In a set of numbers, the mode is the number that occurs most often. In other words, it measures how frequently a particular number occurs within a set of numbers. It is a type of average, like its counterparts, the median and mean.
To find the mode of a set of numbers,
- List the set of numbers in ascending or descending order, including any duplicates
- Count the number of times each number in the set of numbers occurs. The number that occurs the highest number of times is the mode of the set of data
Below are a few examples of the different outcomes we can encounter when finding the mode of a set of data:
Case 1 - one mode:
1, 3, 3, 4, 7, 8
Case 2 - more than one mode:
1, 3, 3, 4, 7, 7, 8
Mode(s): 3, 7
Case 3 - no mode:
1, 3, 4, 7, 8
Mode vs mean and median
Although they are all types of averages, mode, mean, and median are most effective when used in certain situations.
The mode and median are both useful when the data is highly skewed, meaning that there are very small or very large numbers that shift the average of the data such that the arithmetic mean wouldn't represent the average very well.
On top of this, the mode can be used in sets of data where the data is skewed in such a way that the median is not representative of the sample, or even when the mean or median may just not make as much sense in the context of the data.
1. Let's say that there are 50 students in a class, and each of the 50 students was given 50 jellybeans. 24 of the students in the class ate all but 1 jelly bean, 2 students ate 25 and have 25 jellybeans left, and the remaining 24 ate 0 jellybeans, so still have all 50.

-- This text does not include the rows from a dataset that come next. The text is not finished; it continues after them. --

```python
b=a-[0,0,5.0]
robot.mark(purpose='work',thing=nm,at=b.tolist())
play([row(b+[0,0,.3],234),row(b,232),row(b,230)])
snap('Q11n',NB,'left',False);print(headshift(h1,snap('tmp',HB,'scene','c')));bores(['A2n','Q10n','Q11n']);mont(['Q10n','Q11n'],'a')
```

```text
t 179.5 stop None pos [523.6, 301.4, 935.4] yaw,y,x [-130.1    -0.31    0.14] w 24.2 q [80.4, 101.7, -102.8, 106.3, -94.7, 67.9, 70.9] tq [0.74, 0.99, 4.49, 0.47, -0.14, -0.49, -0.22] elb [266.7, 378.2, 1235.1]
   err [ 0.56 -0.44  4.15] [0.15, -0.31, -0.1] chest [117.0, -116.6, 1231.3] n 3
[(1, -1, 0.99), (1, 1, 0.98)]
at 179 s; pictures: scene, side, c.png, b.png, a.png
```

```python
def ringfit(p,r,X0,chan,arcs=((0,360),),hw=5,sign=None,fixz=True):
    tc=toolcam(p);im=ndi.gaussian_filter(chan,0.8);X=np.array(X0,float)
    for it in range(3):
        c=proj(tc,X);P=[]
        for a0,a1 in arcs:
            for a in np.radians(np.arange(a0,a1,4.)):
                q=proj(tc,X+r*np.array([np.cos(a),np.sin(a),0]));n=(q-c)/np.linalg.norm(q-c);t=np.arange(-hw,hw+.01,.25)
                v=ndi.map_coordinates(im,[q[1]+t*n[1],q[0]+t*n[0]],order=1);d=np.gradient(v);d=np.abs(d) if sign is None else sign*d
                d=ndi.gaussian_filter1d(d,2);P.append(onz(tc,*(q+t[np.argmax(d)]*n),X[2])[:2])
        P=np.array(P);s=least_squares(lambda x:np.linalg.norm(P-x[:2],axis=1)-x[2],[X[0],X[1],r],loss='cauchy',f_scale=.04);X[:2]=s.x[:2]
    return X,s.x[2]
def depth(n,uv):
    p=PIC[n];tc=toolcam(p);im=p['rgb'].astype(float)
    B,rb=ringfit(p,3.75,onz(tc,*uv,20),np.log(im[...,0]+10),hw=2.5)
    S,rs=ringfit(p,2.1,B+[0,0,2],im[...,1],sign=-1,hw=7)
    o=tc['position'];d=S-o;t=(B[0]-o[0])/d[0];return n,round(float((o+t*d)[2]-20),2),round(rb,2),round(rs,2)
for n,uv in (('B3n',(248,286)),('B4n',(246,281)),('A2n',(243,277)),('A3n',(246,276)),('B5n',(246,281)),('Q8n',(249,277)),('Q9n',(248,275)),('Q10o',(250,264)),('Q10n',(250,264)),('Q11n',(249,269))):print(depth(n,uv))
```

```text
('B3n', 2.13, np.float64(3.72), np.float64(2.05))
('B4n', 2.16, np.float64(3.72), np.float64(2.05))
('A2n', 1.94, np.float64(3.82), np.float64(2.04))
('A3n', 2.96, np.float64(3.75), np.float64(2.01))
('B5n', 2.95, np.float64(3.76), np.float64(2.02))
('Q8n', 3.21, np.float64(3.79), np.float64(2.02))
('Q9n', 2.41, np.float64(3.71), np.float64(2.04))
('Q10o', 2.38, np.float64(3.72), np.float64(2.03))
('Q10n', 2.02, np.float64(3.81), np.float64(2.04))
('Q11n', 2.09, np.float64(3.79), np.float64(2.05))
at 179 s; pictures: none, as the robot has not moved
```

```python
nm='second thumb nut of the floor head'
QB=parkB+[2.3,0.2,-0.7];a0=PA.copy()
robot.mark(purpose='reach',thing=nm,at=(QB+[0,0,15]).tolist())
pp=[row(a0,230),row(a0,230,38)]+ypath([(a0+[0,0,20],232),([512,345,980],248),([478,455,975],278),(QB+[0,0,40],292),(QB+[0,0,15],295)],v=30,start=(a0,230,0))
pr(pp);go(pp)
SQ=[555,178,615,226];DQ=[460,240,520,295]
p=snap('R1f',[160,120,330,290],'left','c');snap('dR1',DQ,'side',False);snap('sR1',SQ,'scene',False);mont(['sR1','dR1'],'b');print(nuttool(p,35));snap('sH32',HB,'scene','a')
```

If we were to check the median number of jellybeans each student has left, we would find the median to be 25 jellybeans. This is not representative of the class because only 2 students out of 50 have 25 jelly beans. Every other student has either 1 jellybean or 50 jellybeans left. Depending how we are studying the data, this could be useful information, but if we want to know whether the kids tend to save their jellybeans, eat some of them, or eat them all, the median would not be useful information.
On the other hand, the mode would tell us exactly what we need to know; the kids either like to eat most of their jellybeans or save them all. Few will eat just some jelly beans.
2. The mode can be especially useful when dealing with variables with integer values with large sample sizes. Say we're looking at how many arms that a population of 100,000 people have on average and that 0.5% of the population has had an amputation.
0.005 × 100,000 = 500
So, 500 people have fewer than 2 arms, and significantly fewer people could have a mutation that results in them having more than 2 arms, so:
- The mode would be 2
- The mean would be some non-integer value less than 2, since it should still be very close to 2
- The median would also be 2
Whether a measure of data is meaningful depends on what we are studying. In this example, if we want to know how many arms a typical person has, both the mode and median would be sensible to present, since it would mean that most people in the population have 2 arms.
On the other hand, if we knew the mean were 1.985 arms, it would be useful in that it tells us that even though most people have 2 arms, and the average is very close to 2, that not everybody has 2 arms. This is a simpler example, but in more complex cases it could tell us that there's some factor worth studying that the mean or mode may not have told us.
Did you know?
Unlike median and mean, mode can be used with more than just numbers or ordered values. The data sample can also be something like the names of the people at an event. So, you could use the mode to find out that the most common names of people attending the event were Peter and Sally!